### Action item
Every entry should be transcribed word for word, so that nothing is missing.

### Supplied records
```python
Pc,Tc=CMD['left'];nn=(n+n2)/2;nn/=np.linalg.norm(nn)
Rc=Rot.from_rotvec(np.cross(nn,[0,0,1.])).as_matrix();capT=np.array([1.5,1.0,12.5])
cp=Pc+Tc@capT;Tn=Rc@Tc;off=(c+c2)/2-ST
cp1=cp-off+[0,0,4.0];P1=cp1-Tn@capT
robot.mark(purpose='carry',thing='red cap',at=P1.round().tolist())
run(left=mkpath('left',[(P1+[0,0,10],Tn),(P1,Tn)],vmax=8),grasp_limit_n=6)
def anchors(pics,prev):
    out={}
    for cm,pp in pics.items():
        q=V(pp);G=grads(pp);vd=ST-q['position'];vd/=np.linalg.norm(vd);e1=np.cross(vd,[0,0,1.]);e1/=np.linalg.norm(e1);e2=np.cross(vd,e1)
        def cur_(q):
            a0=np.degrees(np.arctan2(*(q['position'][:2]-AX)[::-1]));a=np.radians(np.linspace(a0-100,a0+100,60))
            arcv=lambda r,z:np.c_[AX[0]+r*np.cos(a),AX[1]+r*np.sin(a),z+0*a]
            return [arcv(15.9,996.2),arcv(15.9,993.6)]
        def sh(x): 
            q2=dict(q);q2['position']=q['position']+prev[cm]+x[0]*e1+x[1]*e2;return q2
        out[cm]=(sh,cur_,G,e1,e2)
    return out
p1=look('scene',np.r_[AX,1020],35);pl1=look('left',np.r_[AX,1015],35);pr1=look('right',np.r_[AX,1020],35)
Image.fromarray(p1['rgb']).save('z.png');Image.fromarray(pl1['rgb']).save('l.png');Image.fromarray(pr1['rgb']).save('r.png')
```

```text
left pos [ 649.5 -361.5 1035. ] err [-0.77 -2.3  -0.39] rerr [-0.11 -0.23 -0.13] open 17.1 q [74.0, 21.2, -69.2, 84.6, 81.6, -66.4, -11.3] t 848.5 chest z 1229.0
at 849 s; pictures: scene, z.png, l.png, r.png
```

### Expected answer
```python
Pc,Tc=CMD['left'];nn=(n+n2)/2;nn/=np.linalg.norm(nn)
Rc=Rot.from_rotvec(np.cross(nn,[0,0,1.])).as_matrix();capT=np.array([1.5,1.0,12.5])
cp=Pc+Tc@capT;Tn=Rc@Tc;off=(c+c2)/2-ST
cp1=cp-off+[0,0,4.0];P1=cp1-Tn@capT
robot.mark(purpose='carry',thing='red cap',at=P1.round().tolist())
run(left=mkpath('left',[(P1+[0,0,10],Tn),(P1,Tn)],vmax=8),grasp_limit_n=6)
def anchors(pics,prev):
    out={}
    for cm,pp in pics.items():
        q=V(pp);G=grads(pp);vd=ST-q['position'];vd/=np.linalg.norm(vd);e1=np.cross(vd,[0,0,1.]);e1/=np.linalg.norm(e1);e2=np.cross(vd,e1)
        def cur_(q):
            a0=np.degrees(np.arctan2(*(q['position'][:2]-AX)[::-1]));a=np.radians(np.linspace(a0-100,a0+100,60))
            arcv=lambda r,z:np.c_[AX[0]+r*np.cos(a),AX[1]+r*np.sin(a),z+0*a]
            return [arcv(15.9,996.2),arcv(15.9,993.6)]
        def sh(x): 
            q2=dict(q);q2['position']=q['position']+prev[cm]+x[0]*e1+x[1]*e2;return q2
        out[cm]=(sh,cur_,G,e1,e2)
    return out
p1=look('scene',np.r_[AX,1020],35);pl1=look('left',np.r_[AX,1015],35);pr1=look('right',np.r_[AX,1020],35)
Image.fromarray(p1['rgb']).save('z.png');Image.fromarray(pl1['rgb']).save('l.png');Image.fromarray(pr1['rgb']).save('r.png')
```

```text
left pos [ 649.5 -361.5 1035. ] err [-0.77 -2.3  -0.39] rerr [-0.11 -0.23 -0.13] open 17.1 q [74.0, 21.2, -69.2, 84.6, 81.6, -66.4, -11.3] t 848.5 chest z 1229.0
at 849 s; pictures: scene, z.png, l.png, r.png
```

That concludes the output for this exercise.